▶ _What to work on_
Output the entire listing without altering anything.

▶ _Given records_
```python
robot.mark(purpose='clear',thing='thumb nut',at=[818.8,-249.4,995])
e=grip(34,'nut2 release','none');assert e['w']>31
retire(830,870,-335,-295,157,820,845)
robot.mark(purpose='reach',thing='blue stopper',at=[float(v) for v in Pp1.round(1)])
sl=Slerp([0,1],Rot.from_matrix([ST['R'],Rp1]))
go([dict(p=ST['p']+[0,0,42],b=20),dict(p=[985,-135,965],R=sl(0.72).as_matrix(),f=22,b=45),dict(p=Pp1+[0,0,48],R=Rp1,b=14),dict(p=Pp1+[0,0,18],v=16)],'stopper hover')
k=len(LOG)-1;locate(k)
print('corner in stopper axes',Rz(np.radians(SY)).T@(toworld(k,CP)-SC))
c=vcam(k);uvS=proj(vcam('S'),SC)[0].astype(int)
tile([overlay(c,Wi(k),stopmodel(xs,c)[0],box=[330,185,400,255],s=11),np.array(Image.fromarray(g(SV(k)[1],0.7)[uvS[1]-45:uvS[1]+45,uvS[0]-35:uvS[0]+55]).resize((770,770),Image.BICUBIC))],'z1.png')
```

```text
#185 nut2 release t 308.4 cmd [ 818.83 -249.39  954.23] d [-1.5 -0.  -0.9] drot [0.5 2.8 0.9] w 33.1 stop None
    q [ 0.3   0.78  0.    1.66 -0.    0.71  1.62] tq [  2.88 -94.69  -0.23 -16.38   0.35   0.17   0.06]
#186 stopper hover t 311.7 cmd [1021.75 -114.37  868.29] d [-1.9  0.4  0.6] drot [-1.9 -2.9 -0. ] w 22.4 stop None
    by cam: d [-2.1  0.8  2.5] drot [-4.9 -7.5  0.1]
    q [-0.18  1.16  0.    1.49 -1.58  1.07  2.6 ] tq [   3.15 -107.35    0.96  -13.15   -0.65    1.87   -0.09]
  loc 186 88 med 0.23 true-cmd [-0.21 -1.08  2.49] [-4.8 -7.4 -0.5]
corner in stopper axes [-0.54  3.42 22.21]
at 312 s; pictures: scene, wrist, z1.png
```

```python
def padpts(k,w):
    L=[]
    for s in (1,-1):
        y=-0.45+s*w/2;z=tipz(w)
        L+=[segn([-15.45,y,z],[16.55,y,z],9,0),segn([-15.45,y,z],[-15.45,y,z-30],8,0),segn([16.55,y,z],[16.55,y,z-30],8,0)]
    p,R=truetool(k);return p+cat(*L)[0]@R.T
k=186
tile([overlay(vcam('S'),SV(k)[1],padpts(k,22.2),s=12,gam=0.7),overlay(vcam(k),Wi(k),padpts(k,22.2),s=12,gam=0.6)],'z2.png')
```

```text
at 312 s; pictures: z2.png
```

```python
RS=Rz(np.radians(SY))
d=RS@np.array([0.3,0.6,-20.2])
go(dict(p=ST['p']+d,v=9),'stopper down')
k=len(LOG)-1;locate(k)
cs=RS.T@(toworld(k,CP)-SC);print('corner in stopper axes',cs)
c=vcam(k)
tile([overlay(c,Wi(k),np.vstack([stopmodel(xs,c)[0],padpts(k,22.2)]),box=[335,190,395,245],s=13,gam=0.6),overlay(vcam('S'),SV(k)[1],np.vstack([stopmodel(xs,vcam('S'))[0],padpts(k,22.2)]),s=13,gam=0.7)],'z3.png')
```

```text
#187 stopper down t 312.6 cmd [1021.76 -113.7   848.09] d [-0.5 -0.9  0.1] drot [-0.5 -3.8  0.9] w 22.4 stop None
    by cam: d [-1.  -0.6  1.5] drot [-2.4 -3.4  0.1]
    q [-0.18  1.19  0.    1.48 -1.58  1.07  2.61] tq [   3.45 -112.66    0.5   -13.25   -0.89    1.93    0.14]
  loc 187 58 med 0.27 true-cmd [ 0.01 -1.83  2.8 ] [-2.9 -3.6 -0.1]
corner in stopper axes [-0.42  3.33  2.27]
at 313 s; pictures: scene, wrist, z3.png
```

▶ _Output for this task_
```python
robot.mark(purpose='clear',thing='thumb nut',at=[818.8,-249.4,995])
e=grip(34,'nut2 release','none');assert e['w']>31
retire(830,870,-335,-295,157,820,845)
robot.mark(purpose='reach',thing='blue stopper',at=[float(v) for v in Pp1.round(1)])
sl=Slerp([0,1],Rot.from_matrix([ST['R'],Rp1]))
go([dict(p=ST['p']+[0,0,42],b=20),dict(p=[985,-135,965],R=sl(0.72).as_matrix(),f=22,b=45),dict(p=Pp1+[0,0,48],R=Rp1,b=14),dict(p=Pp1+[0,0,18],v=16)],'stopper hover')
k=len(LOG)-1;locate(k)
print('corner in stopper axes',Rz(np.radians(SY)).T@(toworld(k,CP)-SC))
c=vcam(k);uvS=proj(vcam('S'),SC)[0].astype(int)
tile([overlay(c,Wi(k),stopmodel(xs,c)[0],box=[330,185,400,255],s=11),np.array(Image.fromarray(g(SV(k)[1],0.7)[uvS[1]-45:uvS[1]+45,uvS[0]-35:uvS[0]+55]).resize((770,770),Image.BICUBIC))],'z1.png')
```

```text
#185 nut2 release t 308.4 cmd [ 818.83 -249.39  954.23] d [-1.5 -0.  -0.9] drot [0.5 2.8 0.9] w 33.1 stop None
    q [ 0.3   0.78  0.    1.66 -0.    0.71  1.62] tq [  2.88 -94.69  -0.23 -16.38   0.35   0.17   0.06]
#186 stopper hover t 311.7 cmd [1021.75 -114.37  868.29] d [-1.9  0.4  0.6] drot [-1.9 -2.9 -0. ] w 22.4 stop None
    by cam: d [-2.1  0.8  2.5] drot [-4.9 -7.5  0.1]
    q [-0.18  1.16  0.    1.49 -1.58  1.07  2.6 ] tq [   3.15 -107.35    0.96  -13.15   -0.65    1.87   -0.09]
  loc 186 88 med 0.23 true-cmd [-0.21 -1.08  2.49] [-4.8 -7.4 -0.5]
corner in stopper axes [-0.54  3.42 22.21]
at 312 s; pictures: scene, wrist, z1.png
```

```python
def padpts(k,w):
    L=[]
    for s in (1,-1):
        y=-0.45+s*w/2;z=tipz(w)
        L+=[segn([-15.45,y,z],[16.55,y,z],9,0),segn([-15.45,y,z],[-15.45,y,z-30],8,0),segn([16.55,y,z],[16.55,y,z-30],8,0)]
    p,R=truetool(k);return p+cat(*L)[0]@R.T
k=186
tile([overlay(vcam('S'),SV(k)[1],padpts(k,22.2),s=12,gam=0.7),overlay(vcam(k),Wi(k),padpts(k,22.2),s=12,gam=0.6)],'z2.png')
```

```text
at 312 s; pictures: z2.png
```

```python
RS=Rz(np.radians(SY))
d=RS@np.array([0.3,0.6,-20.2])
go(dict(p=ST['p']+d,v=9),'stopper down')
k=len(LOG)-1;locate(k)
cs=RS.T@(toworld(k,CP)-SC);print('corner in stopper axes',cs)
c=vcam(k)
tile([overlay(c,Wi(k),np.vstack([stopmodel(xs,c)[0],padpts(k,22.2)]),box=[335,190,395,245],s=13,gam=0.6),overlay(vcam('S'),SV(k)[1],np.vstack([stopmodel(xs,vcam('S'))[0],padpts(k,22.2)]),s=13,gam=0.7)],'z3.png')
```

```text
#187 stopper down t 312.6 cmd [1021.76 -113.7   848.09] d [-0.5 -0.9  0.1] drot [-0.5 -3.8  0.9] w 22.4 stop None
    by cam: d [-1.  -0.6  1.5] drot [-2.4 -3.4  0.1]
    q [-0.18  1.19  0.    1.48 -1.58  1.07  2.61] tq [   3.45 -112.66    0.5   -13.25   -0.89    1.93    0.14]
  loc 187 58 med 0.27 true-cmd [ 0.01 -1.83  2.8 ] [-2.9 -3.6 -0.1]
corner in stopper axes [-0.42  3.33  2.27]
at 313 s; pictures: scene, wrist, z3.png
```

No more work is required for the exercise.